- Directed by: Ludovico Gasparini
- Written by: Carlo Vanzina Enrico Vanzina Lorenzo Beccati Ezio Greggio
- Starring: Sergio Vastano Enzo Braschi Susanna Messaggio
- Production companies: C. G. Silver Film Rete Italia Video 80
- Distributed by: Columbia Pictures Italia C. G. Silver Film
- Release date: November 14, 1986 (Italy);
- Country: Italy
- Language: Italian

= Italian Fast Food =

Italian Fast Food is a 1986 Italian comedy film directed by Ludovico Gasparini, and written by Carlo and Enrico Vanzina, Lorenzo Beccati and Ezio Greggio. The film is about one day in the life of an Italian fast food restaurant, with several of its customers and workers living strange adventures in and around Milan.

== Cast ==
The cast of Italian Fast Food includes:
- Enzo Braschi as Il Gran Gallo
- Gino Cogliandro as Felice
- Edoardo Romano as Peppino
- Mirko Setaro as Gaetano Accavallo
- Sergio Vastano as Salvatore LeCapre
- Carlo Pistarino as Gino
- Susanna Messaggio as Elisabetta "Betty" Casati
- Anna Galiena as Cliente sadomaso (S&M Client)
- Antonello Fassari as Marcello De Cesari
- Annabella Schiavone as Concetta
- Beatrice Ring as Silvia
- Renato Cecchetto as Regista
- Elvire Audray as Francoise
- Clara Colosimo as Madre di Robertino (Robertino's Mother)
- Luigi Petrucci as Giovanni Canavacciuolo
- Isaac George as Alessio
- Matteo Molinari as "Missile"
- Riccardo Rossi as Oreste
- Antonio Allocca as Esecutore giudiziario
- Francesco Scali as Felicetto

==Production==

The film was inspired by the TV show Drive In, a popular two-hour show of the 1980s. A few of the characters were actually lifted from the show: Sergio Vastano and Enzo Rbaschi reprised their roles.
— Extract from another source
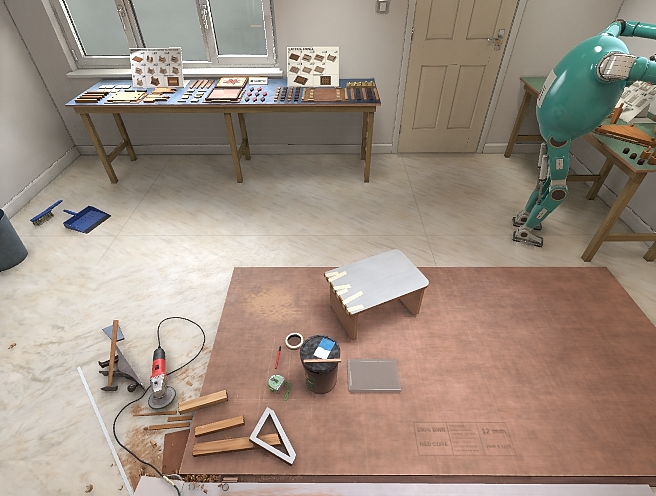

Other roles were created for the film, using actors from the TV show - Carlo Pistarino became a delivery boy, the Trettré were the owner and two workers at the fast food, and Susanna Messaggio (the only actress who was not part of Drive In) became an acting-obsessed waitress. The role of Missile is played by Matteo Molinari, who was one of the writers on Drive In. He subsequently co-wrote the widely successful book series "Anche le Formiche nel Loro Piccolo S'Incazzano" as well as the American-based series "Oops! Movie Mistakes that Made the Cut", books about movie bloopers.

During production, Carlo Pistarino had an accident with the vehicle that was used by his character to deliver food, and the actor came out unharmed after flipping over his three-wheel car.

==Release==
Italian Fast Food was released on November 14, 1986 in Rome, Naples, and Ancona.